Where History Meets Faith: Pontius Pilate the Ruler of Judea

World History Tutorial

Where History Meets Faith: Pontius Pilate the Ruler of Judea

Intro

World history intersects with religious and archeological history at significant points.Pontius Pilate, the Governor of Judea is a political figure at the crossroads of history.

Sample Problem

World history is separated from biblical history in ways that undermine our understanding of their important connections.

Solution

Pilate’s Stone

Pontius Pilate was a Roman Governor of the Jewish territory Judea. Pilate governed Judea under Roman Emperor Tiberious Caesar. Tiberius reigned over the Roman Empire from 14 to 37 AD.
The bible simultaneously records Pontius Pilate as Governor of Judea from 26 to 36 AD.

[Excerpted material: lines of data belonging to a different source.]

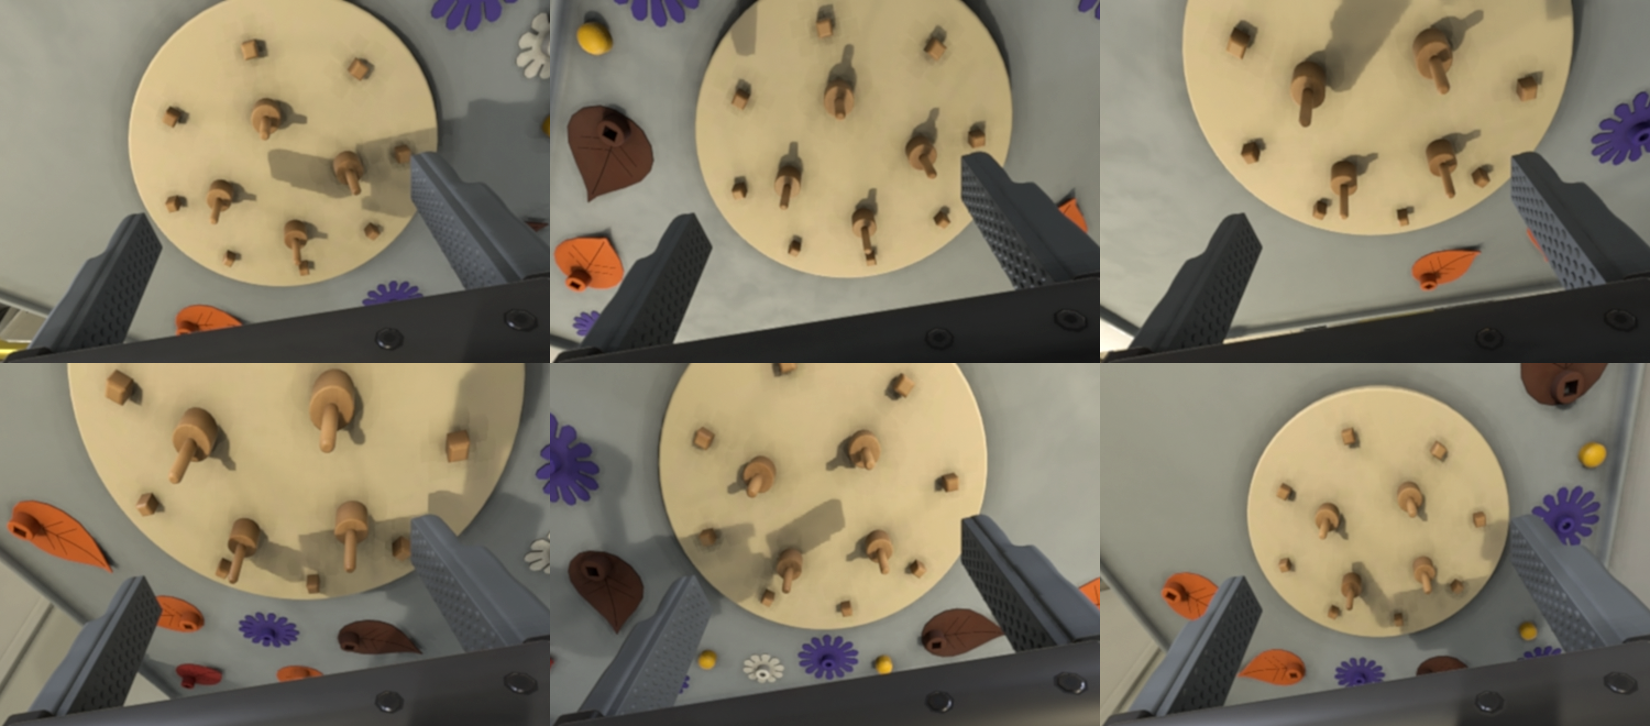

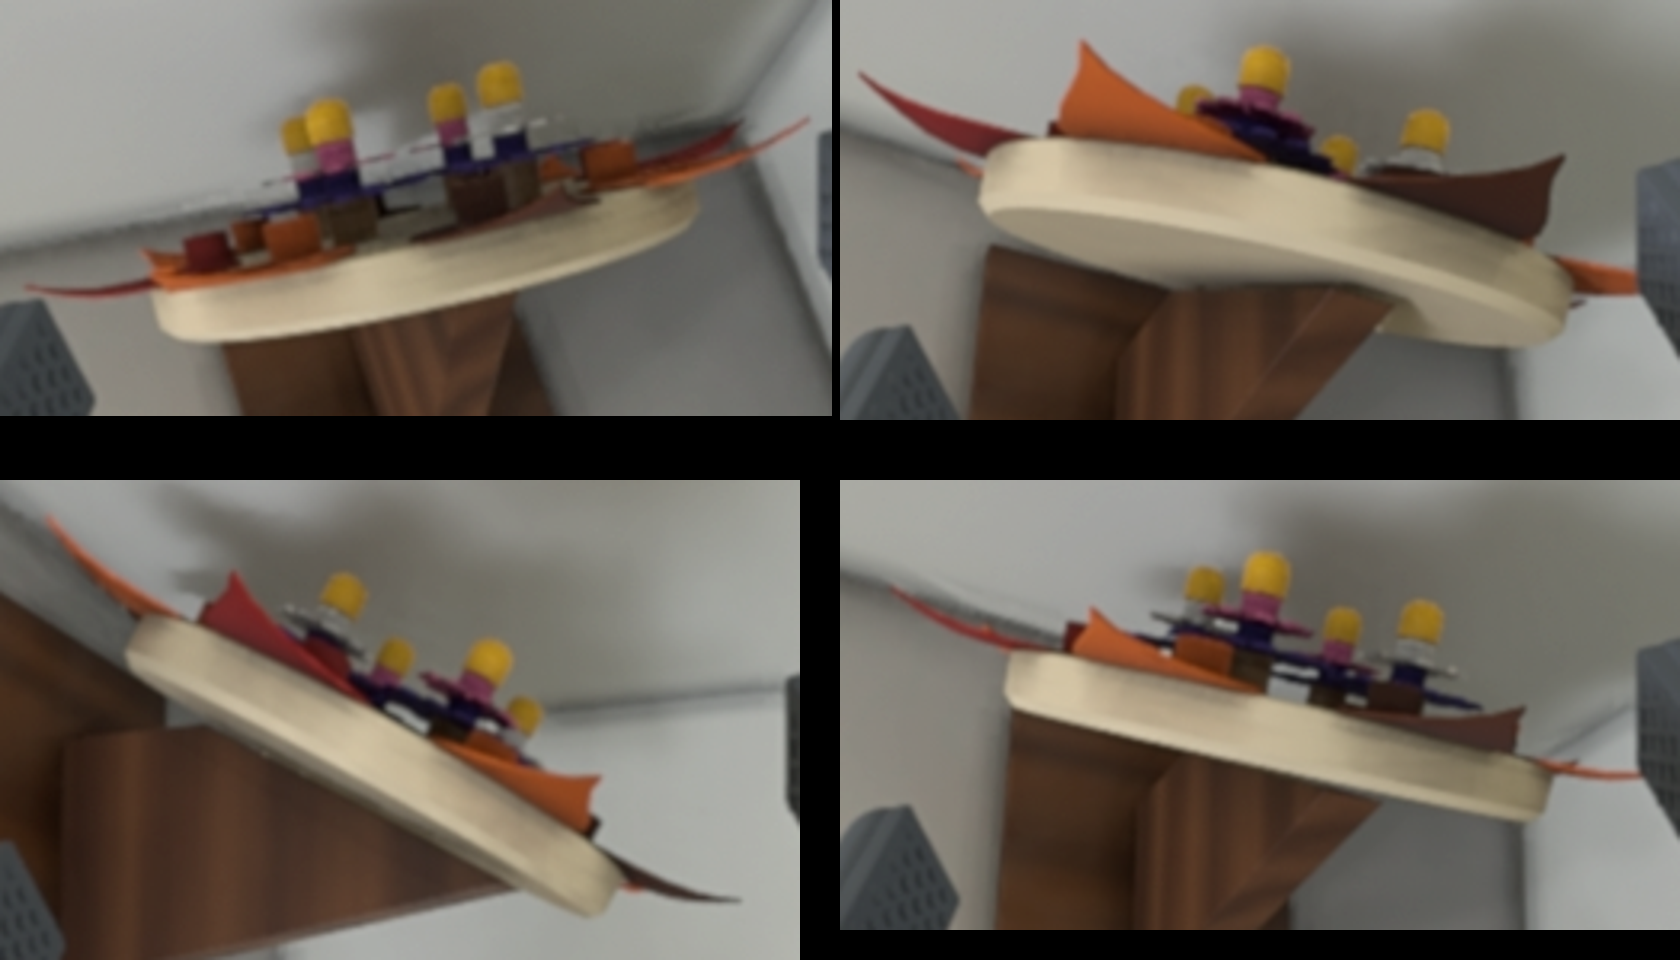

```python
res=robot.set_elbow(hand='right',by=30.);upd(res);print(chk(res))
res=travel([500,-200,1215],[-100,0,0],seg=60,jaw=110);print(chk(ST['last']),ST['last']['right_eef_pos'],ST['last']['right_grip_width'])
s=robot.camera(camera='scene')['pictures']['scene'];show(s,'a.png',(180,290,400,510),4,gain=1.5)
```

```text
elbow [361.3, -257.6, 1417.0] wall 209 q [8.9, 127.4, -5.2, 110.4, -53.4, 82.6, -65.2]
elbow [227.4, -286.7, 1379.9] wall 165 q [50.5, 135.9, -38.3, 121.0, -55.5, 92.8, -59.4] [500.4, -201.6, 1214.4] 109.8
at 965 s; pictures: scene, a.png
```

Pilate was a middle class Roman soldier. He rose to prominence in the Roman Empire by marriage to the fourteen year old granddaughter of Augustus Caesar. Pilate is best known as the judge of Jesus’s trial.

Jesus and Pilate
The Gospels portray Pilate as reluctant to try Jesus for the crime of treason. However, purely historical texts describe Governor Pilate as a cruel and ruthless ruler who routinely killed Jews without trial.

Both of those observations are accurate.Cornelius Tacitus, a well-known first century Roman historian, wrote about Jesus and Pontius Pilate:
“Christus, from whom the name had its origin, suffered the extreme penalty during the reign of Tiberius at the hands of one of our procurators, Pontius Pilatus”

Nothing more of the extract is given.